Впервые Он обратился ко мне в ту ночь, когда я бродил по пришедшим в запустение окраинам города – может быть, такого же, как этот, может быть – какого-то другого. Что важно, так это царившая там немая дряхлость – пустыри, обшарпанные здания, угрюмый шарм присутствия человека. К тому времени я почти уже позабыл свое имя, тем самым отказавшись от того, кем я был, и от мира, коему принадлежал. Не ошибаются злые языки, когда твердят, что рассудок мой пал пред лицом недостижимых мечтаний о будущем. Да, я блуждал впотьмах, испуганный и сбитый с толку! Но затем, в том самом месте, куда отправился я, чтоб рассчитаться с собой и с миром, услышал я Голос среди теней и света луны. Не ласковый, не утешающий – просто Голос, лишенный всяческих интонаций. Там, в углу той постылой комнаты, выбранной мною в качестве последнего убежища, сидела похожая на человека фигура – ноги согнутые, как у калеки, только на них и падал свет, а все остальное тело было скрыто темнотой; я видел лишь глаза – два ярких куска голубого стекла… И хотя голос, казалось, исходил отовсюду, я знал, что принадлежал он жалкому тому созданию в углу, земной форме Творца – манекену из рядового магазинчика одежды!
«Я был избран, – говорил Творец. – Я несу послание, которое, как и всякая благодать от Всевышнего, будет презираться людьми или пройдет незамеченным». Какая же сильная аура святости окружала эту презренную фигуру! Вот тогда-то, сложив в уме все намеки, предзнаменования и пророчества, многие из которых были явлены мне готовыми уже изначально, я осознал, что есть Великий Замысел.
«Блаженны кроткие, ибо они наследуют землю», – сказано было в Писании. И правда – все кроткое, издевательски кроткое, пыльное, жалкое, бесплодное, лежащее в руинах, все то, что не удалось и не свершилось, несовершенное и разрушенное, вынесенное за скобки того, что все мы повадились высокомерно называть Реальностью, Успешной Жизнью – вот то, что наш Бог жалует больше всего! И разве сами мы не сталкивались порой с подобным благословенным царством? Вспомните, как порой путешествовали по пустынной дороге и натыкались на что-то вроде запустелой ярмарочной площади – заброшенные тенты и шатры, сломанные карусели, высокая арка-калитка, похожая на ржавую радугу.
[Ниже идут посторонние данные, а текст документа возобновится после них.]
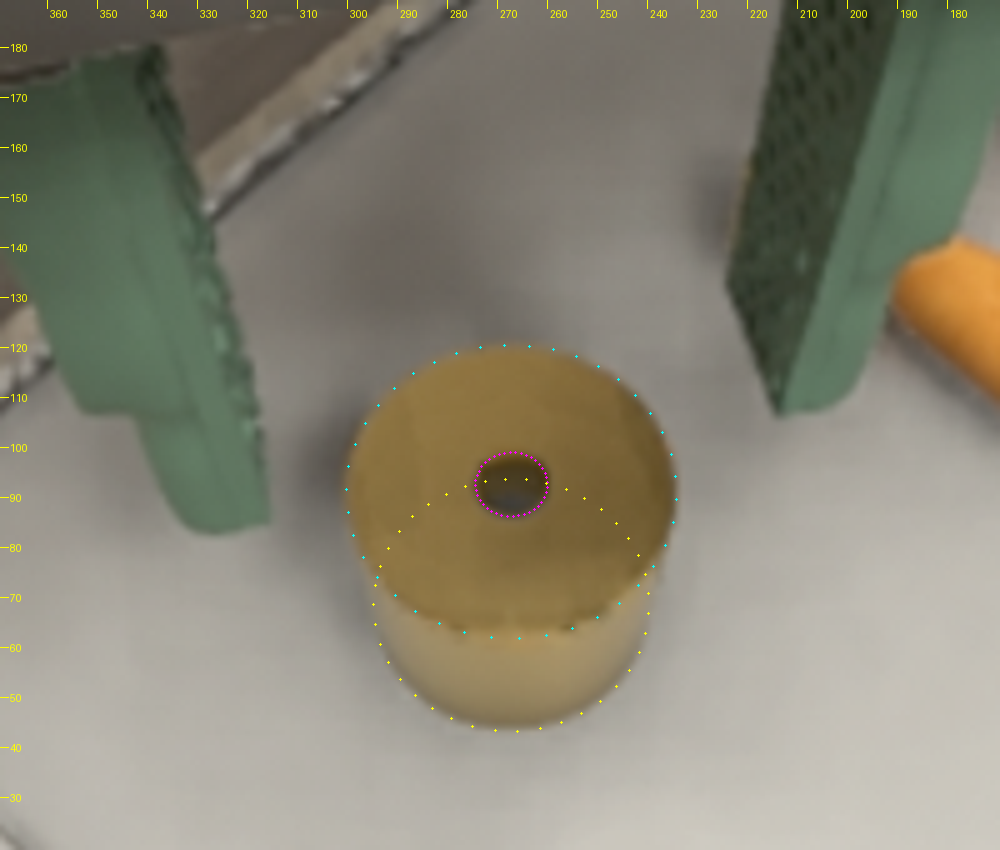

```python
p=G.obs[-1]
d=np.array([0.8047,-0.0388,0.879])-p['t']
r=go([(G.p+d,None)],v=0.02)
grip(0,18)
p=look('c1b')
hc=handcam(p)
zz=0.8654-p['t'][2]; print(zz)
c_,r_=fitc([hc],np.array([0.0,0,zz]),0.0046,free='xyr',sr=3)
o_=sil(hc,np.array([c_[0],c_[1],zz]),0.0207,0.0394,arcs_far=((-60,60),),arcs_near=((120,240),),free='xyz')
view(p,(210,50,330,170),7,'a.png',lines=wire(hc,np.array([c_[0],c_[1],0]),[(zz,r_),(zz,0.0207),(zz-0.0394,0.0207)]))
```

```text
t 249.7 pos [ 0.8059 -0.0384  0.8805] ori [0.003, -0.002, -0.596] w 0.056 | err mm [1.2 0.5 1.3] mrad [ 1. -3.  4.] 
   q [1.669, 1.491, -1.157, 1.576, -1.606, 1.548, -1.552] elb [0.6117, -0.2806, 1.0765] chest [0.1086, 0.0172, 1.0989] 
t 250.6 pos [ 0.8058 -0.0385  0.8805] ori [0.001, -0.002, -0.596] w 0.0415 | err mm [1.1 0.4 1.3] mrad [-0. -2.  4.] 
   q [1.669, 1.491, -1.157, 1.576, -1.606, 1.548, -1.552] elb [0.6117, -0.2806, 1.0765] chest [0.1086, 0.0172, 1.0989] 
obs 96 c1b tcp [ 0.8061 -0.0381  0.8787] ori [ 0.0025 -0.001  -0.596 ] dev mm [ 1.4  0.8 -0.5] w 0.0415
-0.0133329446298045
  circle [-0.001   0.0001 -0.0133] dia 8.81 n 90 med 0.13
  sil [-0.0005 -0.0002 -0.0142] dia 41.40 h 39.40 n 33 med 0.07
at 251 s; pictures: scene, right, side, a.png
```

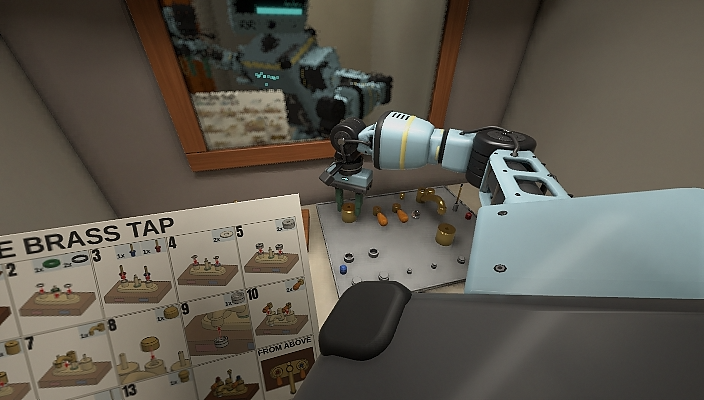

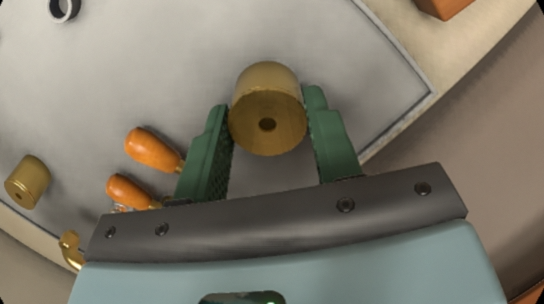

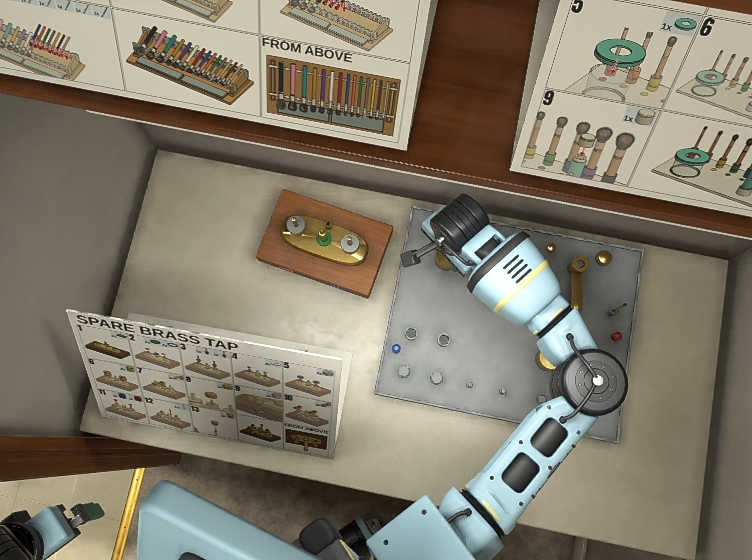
Не казалось ли вам, что на месте этом произошла некая катастрофа, оставившая после себя лишь угасшую, сухую, ибо нет в ней соков жизни, материю? Не печально ли было вам осознавать, что созданное некогда ради увеселения превратилось в мавзолей для самого понятия «радость»? И разве не пытались вы оживить это место в своем воображении, запустить мертвые карусели и заполнить ярмарочную площадь яркими цветами и улыбающимися лицами? Мы все так делали – пытались воззвать к несуществующему, воскресить его. И именно этот шаг отдалил нас от Закона и Истины Создателя. Будь мы в гармонии с Ним, наш взгляд, падая на процветание и веселье, не воспринимал бы ничего, кроме призраков, не взывал бы ни к одному чувству, кроме чувства ложной ностальгии. Вот что льстит Его Сердцу, дамы и господа. Вот какую Истину он мне доверил.
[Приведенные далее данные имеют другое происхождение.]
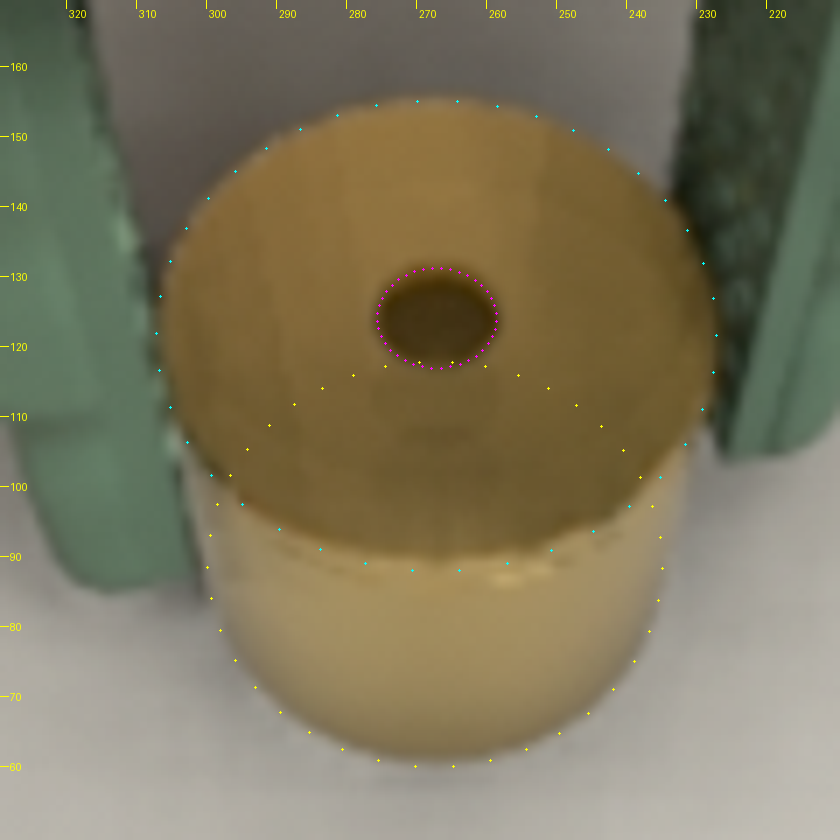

Но вкус Создателя к нереальному востребовал, чтобы хоть что-то было изначально реальным, чтобы потом увянуть и погибнуть. Вот почему весь мир вокруг нас существует вообще. От предпосылки перейдите к логически обоснованному выводу – и… занавес! Вот он, Замысел Творца.
…И когда занавес начал медленно подниматься, доктор Хаксхаузен отступил на шаг и возвестил – счастливый и окрыленный:
– Но не думайте, что когда все рухнет, то исчезнет и му-у-узыка!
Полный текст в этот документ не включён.